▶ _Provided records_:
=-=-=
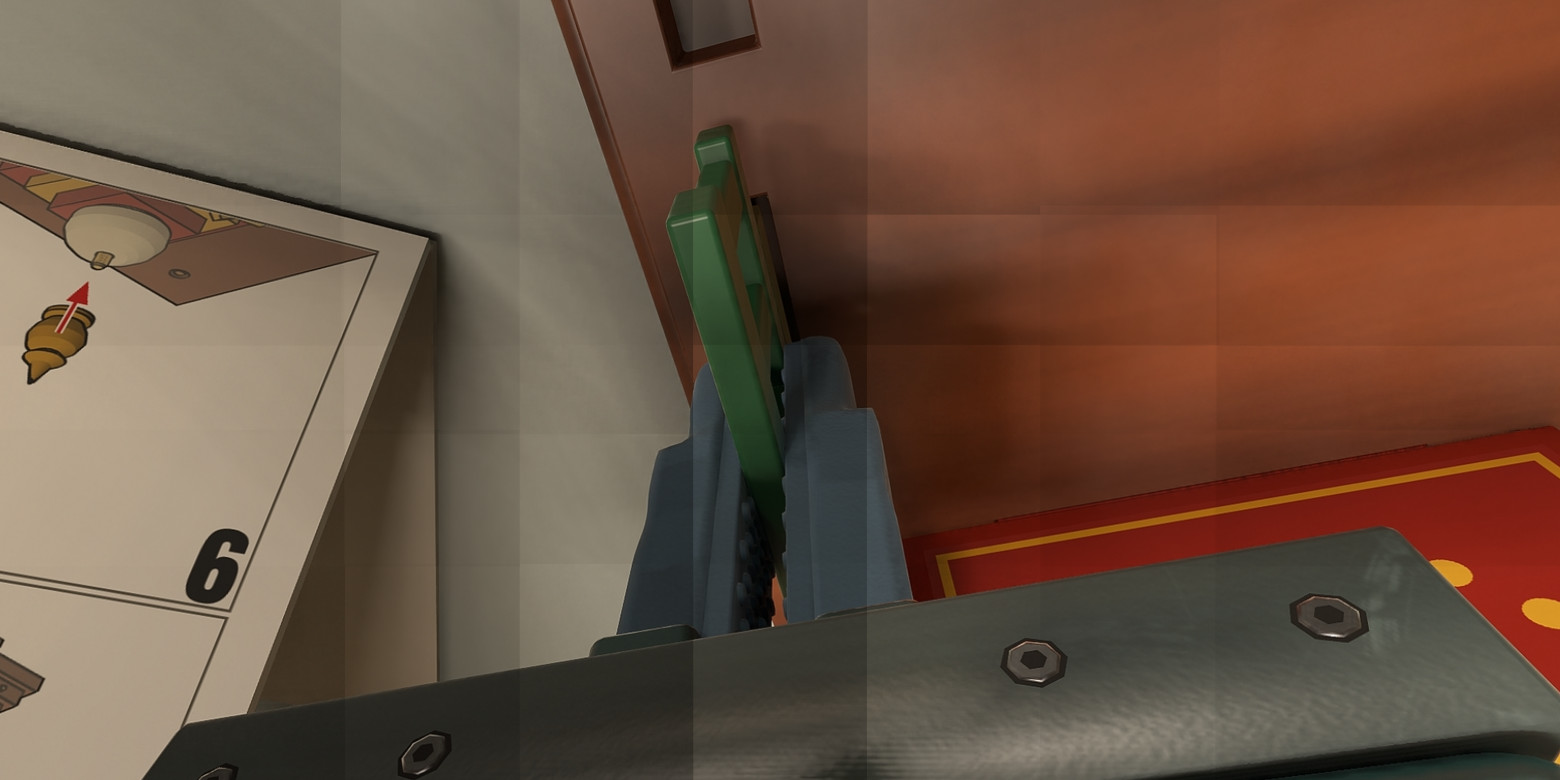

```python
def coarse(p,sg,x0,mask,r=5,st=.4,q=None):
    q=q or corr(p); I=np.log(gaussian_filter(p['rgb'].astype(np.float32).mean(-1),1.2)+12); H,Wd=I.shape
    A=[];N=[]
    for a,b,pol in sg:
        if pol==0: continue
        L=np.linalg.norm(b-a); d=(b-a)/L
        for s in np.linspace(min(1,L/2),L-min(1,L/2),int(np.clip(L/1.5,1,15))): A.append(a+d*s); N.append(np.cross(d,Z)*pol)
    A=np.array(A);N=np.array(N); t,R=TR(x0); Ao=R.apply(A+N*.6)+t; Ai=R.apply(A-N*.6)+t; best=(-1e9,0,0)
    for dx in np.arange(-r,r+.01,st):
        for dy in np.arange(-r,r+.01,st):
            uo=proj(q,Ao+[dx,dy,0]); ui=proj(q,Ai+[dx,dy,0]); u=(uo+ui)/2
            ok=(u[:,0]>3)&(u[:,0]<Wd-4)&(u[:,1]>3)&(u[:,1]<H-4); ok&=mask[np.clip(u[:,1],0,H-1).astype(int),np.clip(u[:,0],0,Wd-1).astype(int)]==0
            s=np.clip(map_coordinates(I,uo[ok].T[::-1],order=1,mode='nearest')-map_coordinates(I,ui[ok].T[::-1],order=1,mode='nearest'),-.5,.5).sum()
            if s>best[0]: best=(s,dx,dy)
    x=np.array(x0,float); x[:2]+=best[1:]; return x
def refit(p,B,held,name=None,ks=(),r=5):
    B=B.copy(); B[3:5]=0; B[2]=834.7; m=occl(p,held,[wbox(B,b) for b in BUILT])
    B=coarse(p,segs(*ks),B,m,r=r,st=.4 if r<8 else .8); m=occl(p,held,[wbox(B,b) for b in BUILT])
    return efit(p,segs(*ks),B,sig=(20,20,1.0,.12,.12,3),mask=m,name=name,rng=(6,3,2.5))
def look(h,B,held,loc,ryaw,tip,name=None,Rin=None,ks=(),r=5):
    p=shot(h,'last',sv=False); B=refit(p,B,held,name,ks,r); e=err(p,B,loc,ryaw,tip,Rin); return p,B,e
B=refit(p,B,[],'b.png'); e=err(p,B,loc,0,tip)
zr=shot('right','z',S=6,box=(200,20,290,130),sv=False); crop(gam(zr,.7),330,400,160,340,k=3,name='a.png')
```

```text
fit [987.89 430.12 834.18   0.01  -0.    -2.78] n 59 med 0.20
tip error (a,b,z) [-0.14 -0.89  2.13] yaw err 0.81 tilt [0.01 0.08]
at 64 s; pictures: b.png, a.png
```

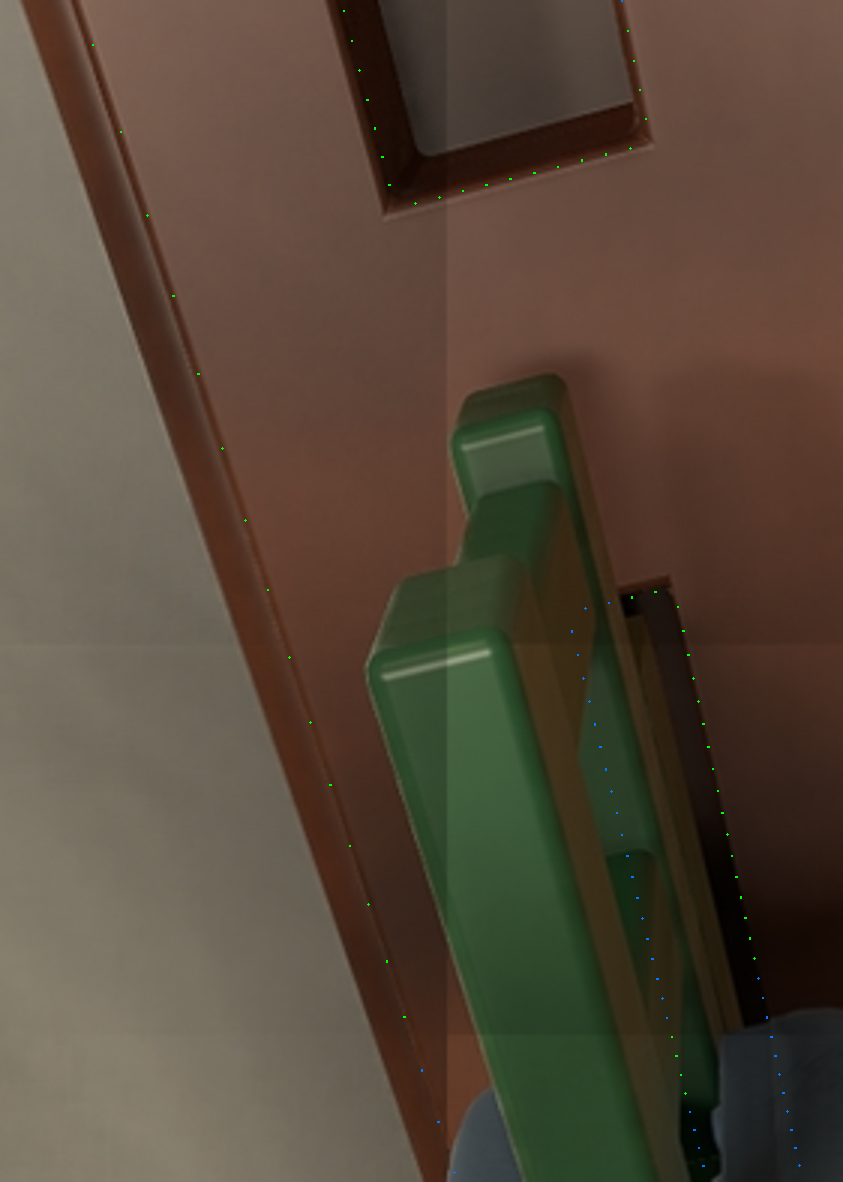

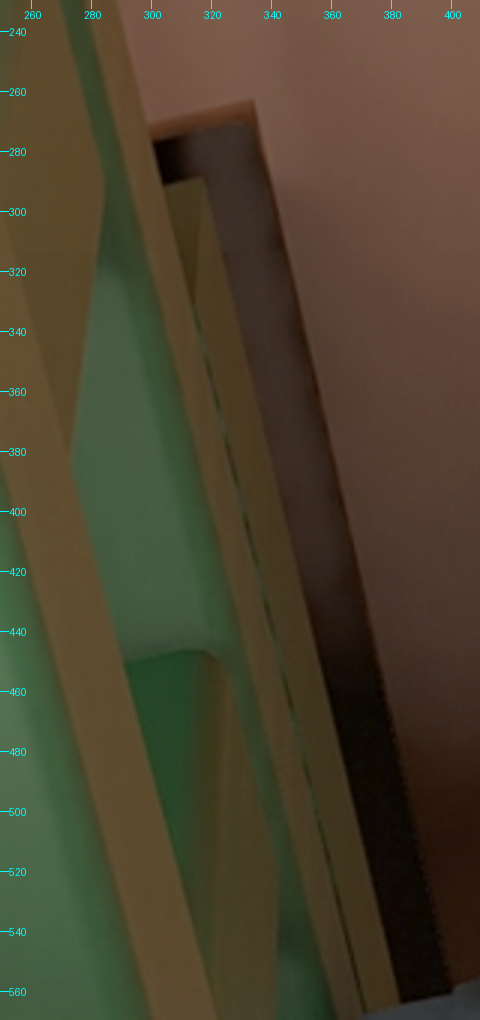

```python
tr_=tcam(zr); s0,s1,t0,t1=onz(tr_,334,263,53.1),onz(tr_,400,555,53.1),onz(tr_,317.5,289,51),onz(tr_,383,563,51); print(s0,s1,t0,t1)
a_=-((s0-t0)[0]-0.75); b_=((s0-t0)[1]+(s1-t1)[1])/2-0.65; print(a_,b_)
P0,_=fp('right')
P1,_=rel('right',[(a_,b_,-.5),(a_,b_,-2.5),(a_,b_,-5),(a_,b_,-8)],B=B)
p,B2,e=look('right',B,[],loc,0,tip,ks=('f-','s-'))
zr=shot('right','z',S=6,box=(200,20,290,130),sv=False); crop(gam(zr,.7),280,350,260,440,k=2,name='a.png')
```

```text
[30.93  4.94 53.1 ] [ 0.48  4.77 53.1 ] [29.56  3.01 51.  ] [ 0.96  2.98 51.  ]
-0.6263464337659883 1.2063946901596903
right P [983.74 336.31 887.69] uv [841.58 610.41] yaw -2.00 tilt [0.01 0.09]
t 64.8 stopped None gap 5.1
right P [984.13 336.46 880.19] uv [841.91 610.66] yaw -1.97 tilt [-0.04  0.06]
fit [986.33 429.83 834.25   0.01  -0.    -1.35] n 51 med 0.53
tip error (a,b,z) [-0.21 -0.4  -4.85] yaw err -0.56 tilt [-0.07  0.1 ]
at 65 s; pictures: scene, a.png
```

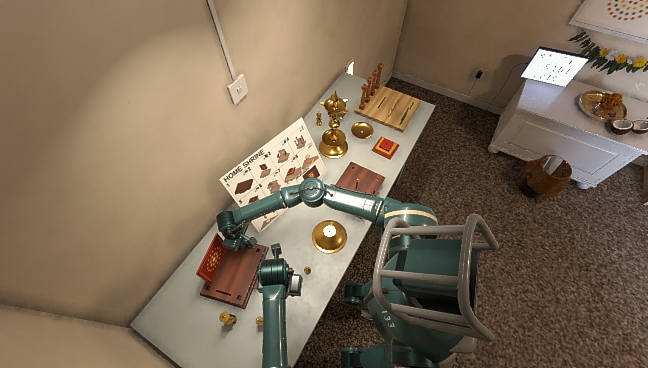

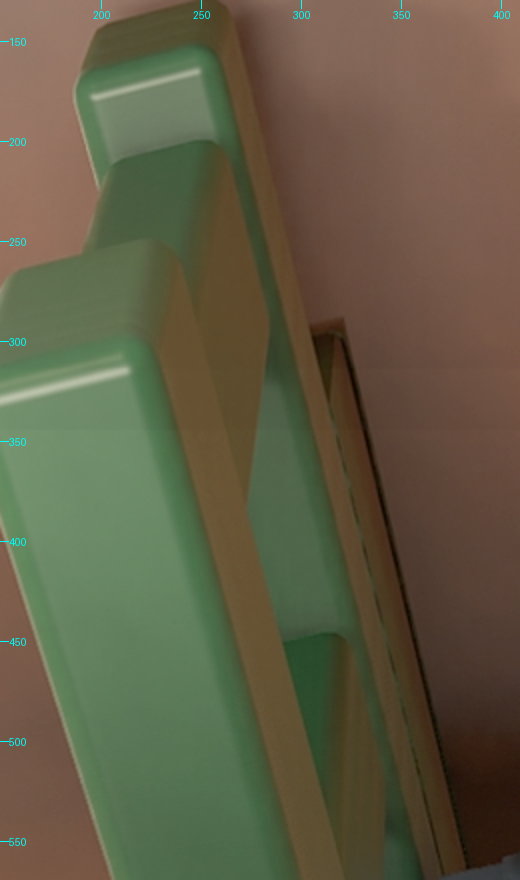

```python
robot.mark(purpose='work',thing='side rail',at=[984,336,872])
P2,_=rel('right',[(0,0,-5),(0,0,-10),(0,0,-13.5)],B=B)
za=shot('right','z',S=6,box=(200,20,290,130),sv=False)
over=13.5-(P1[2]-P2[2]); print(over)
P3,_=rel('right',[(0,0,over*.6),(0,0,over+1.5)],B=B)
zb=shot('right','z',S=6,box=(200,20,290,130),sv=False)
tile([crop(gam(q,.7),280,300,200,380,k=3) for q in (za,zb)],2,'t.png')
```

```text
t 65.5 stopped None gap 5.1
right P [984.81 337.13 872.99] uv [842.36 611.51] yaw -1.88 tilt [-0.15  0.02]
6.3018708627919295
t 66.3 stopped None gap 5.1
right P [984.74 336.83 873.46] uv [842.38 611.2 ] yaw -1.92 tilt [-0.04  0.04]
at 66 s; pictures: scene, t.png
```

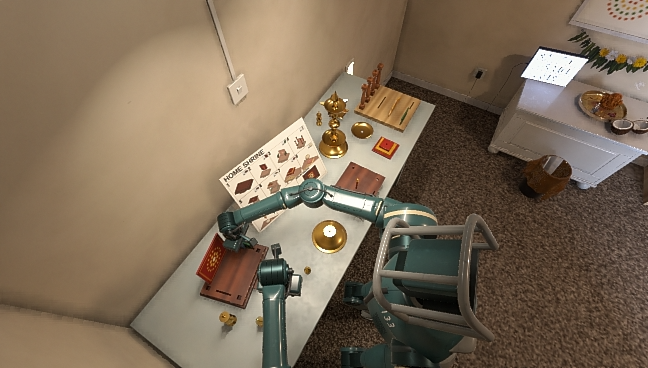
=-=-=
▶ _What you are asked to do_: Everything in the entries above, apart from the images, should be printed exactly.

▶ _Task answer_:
```python
def coarse(p,sg,x0,mask,r=5,st=.4,q=None):
    q=q or corr(p); I=np.log(gaussian_filter(p['rgb'].astype(np.float32).mean(-1),1.2)+12); H,Wd=I.shape
    A=[];N=[]
    for a,b,pol in sg:
        if pol==0: continue
        L=np.linalg.norm(b-a); d=(b-a)/L
        for s in np.linspace(min(1,L/2),L-min(1,L/2),int(np.clip(L/1.5,1,15))): A.append(a+d*s); N.append(np.cross(d,Z)*pol)
    A=np.array(A);N=np.array(N); t,R=TR(x0); Ao=R.apply(A+N*.6)+t; Ai=R.apply(A-N*.6)+t; best=(-1e9,0,0)
    for dx in np.arange(-r,r+.01,st):
        for dy in np.arange(-r,r+.01,st):
            uo=proj(q,Ao+[dx,dy,0]); ui=proj(q,Ai+[dx,dy,0]); u=(uo+ui)/2
            ok=(u[:,0]>3)&(u[:,0]<Wd-4)&(u[:,1]>3)&(u[:,1]<H-4); ok&=mask[np.clip(u[:,1],0,H-1).astype(int),np.clip(u[:,0],0,Wd-1).astype(int)]==0
            s=np.clip(map_coordinates(I,uo[ok].T[::-1],order=1,mode='nearest')-map_coordinates(I,ui[ok].T[::-1],order=1,mode='nearest'),-.5,.5).sum()
            if s>best[0]: best=(s,dx,dy)
    x=np.array(x0,float); x[:2]+=best[1:]; return x
def refit(p,B,held,name=None,ks=(),r=5):
    B=B.copy(); B[3:5]=0; B[2]=834.7; m=occl(p,held,[wbox(B,b) for b in BUILT])
    B=coarse(p,segs(*ks),B,m,r=r,st=.4 if r<8 else .8); m=occl(p,held,[wbox(B,b) for b in BUILT])
    return efit(p,segs(*ks),B,sig=(20,20,1.0,.12,.12,3),mask=m,name=name,rng=(6,3,2.5))
def look(h,B,held,loc,ryaw,tip,name=None,Rin=None,ks=(),r=5):
    p=shot(h,'last',sv=False); B=refit(p,B,held,name,ks,r); e=err(p,B,loc,ryaw,tip,Rin); return p,B,e
B=refit(p,B,[],'b.png'); e=err(p,B,loc,0,tip)
zr=shot('right','z',S=6,box=(200,20,290,130),sv=False); crop(gam(zr,.7),330,400,160,340,k=3,name='a.png')
```

```text
fit [987.89 430.12 834.18   0.01  -0.    -2.78] n 59 med 0.20
tip error (a,b,z) [-0.14 -0.89  2.13] yaw err 0.81 tilt [0.01 0.08]
at 64 s; pictures: b.png, a.png
```



```python
tr_=tcam(zr); s0,s1,t0,t1=onz(tr_,334,263,53.1),onz(tr_,400,555,53.1),onz(tr_,317.5,289,51),onz(tr_,383,563,51); print(s0,s1,t0,t1)
a_=-((s0-t0)[0]-0.75); b_=((s0-t0)[1]+(s1-t1)[1])/2-0.65; print(a_,b_)
P0,_=fp('right')
P1,_=rel('right',[(a_,b_,-.5),(a_,b_,-2.5),(a_,b_,-5),(a_,b_,-8)],B=B)
p,B2,e=look('right',B,[],loc,0,tip,ks=('f-','s-'))
zr=shot('right','z',S=6,box=(200,20,290,130),sv=False); crop(gam(zr,.7),280,350,260,440,k=2,name='a.png')
```

```text
[30.93  4.94 53.1 ] [ 0.48  4.77 53.1 ] [29.56  3.01 51.  ] [ 0.96  2.98 51.  ]
-0.6263464337659883 1.2063946901596903
right P [983.74 336.31 887.69] uv [841.58 610.41] yaw -2.00 tilt [0.01 0.09]
t 64.8 stopped None gap 5.1
right P [984.13 336.46 880.19] uv [841.91 610.66] yaw -1.97 tilt [-0.04  0.06]
fit [986.33 429.83 834.25   0.01  -0.    -1.35] n 51 med 0.53
tip error (a,b,z) [-0.21 -0.4  -4.85] yaw err -0.56 tilt [-0.07  0.1 ]
at 65 s; pictures: scene, a.png
```



```python
robot.mark(purpose='work',thing='side rail',at=[984,336,872])
P2,_=rel('right',[(0,0,-5),(0,0,-10),(0,0,-13.5)],B=B)
za=shot('right','z',S=6,box=(200,20,290,130),sv=False)
over=13.5-(P1[2]-P2[2]); print(over)
P3,_=rel('right',[(0,0,over*.6),(0,0,over+1.5)],B=B)
zb=shot('right','z',S=6,box=(200,20,290,130),sv=False)
tile([crop(gam(q,.7),280,300,200,380,k=3) for q in (za,zb)],2,'t.png')
```

```text
t 65.5 stopped None gap 5.1
right P [984.81 337.13 872.99] uv [842.36 611.51] yaw -1.88 tilt [-0.15  0.02]
6.3018708627919295
t 66.3 stopped None gap 5.1
right P [984.74 336.83 873.46] uv [842.38 611.2 ] yaw -1.92 tilt [-0.04  0.04]
at 66 s; pictures: scene, t.png
```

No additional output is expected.